New York Jewish schools welcome Israeli children after October 7 horror: ‘Light in the dark time.’

When Stephanie Cramer left her home in southern Israel for New York City three days after the October, 7, Hamas attack desperate to seek safety, she also had to find a school for her three-year-old daughter.

Luckily a friend told her that Rabbi Arthur Schneier Park East Day School on the Upper East Side was offering to enroll children from Israeli families — and Yarzen, 3, found a classroom, with the school waiving her $30,000-a-year tuition.

She was not alone.

At least 168 Israeli students have been placed in 22 private Jewish day schools in New York City, Westchester and Long Island following the Hamas massacre, according to the United Jewish Appeal-Federation of Jewish Philanthropy of New York (UJA).

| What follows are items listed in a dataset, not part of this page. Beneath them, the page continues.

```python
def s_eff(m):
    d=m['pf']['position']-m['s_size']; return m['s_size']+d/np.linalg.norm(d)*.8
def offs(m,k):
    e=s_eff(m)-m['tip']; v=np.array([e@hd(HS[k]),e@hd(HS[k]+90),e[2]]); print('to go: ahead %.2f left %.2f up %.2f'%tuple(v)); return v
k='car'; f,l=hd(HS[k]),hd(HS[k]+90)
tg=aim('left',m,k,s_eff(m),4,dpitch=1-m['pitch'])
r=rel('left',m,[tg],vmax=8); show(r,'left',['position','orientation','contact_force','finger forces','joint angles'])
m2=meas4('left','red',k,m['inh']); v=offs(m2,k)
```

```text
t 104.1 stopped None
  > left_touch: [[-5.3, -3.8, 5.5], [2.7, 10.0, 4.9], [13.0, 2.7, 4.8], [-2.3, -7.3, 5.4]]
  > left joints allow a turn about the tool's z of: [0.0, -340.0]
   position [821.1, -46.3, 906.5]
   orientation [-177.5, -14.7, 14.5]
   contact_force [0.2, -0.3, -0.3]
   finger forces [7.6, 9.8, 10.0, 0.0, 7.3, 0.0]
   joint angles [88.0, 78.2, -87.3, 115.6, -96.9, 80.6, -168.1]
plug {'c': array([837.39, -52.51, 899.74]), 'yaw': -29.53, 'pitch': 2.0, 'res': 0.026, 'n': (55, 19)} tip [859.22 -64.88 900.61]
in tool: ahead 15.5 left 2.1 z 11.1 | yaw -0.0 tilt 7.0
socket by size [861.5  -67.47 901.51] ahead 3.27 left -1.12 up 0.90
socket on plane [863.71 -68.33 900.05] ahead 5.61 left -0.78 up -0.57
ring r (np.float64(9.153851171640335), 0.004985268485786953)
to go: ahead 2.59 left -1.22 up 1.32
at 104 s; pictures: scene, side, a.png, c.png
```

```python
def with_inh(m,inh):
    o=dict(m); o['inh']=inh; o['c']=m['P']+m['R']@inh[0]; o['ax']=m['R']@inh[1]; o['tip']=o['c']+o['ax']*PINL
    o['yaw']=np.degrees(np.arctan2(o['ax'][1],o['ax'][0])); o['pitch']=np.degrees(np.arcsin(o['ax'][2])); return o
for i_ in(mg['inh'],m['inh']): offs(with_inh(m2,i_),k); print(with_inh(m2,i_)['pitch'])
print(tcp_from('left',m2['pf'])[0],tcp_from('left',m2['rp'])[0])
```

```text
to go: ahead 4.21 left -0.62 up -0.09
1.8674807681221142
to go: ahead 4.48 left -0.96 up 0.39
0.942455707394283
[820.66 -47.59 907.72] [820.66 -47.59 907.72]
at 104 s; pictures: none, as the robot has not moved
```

And Jewish day schools across the country have seen a historic uptick in enrollment as more than 1,000 temporary Israeli students sought safety, according to the Enrollment Trend Report released earlier this month by Prizmah, Center for Jewish Day Schools.

The schools have also seen an uptick in demand from US parents transferring children from public schools since the Oct. 7 attacks, with 32% of those who moved children saying it was because of their previous schools’ response to the terrorist attacks.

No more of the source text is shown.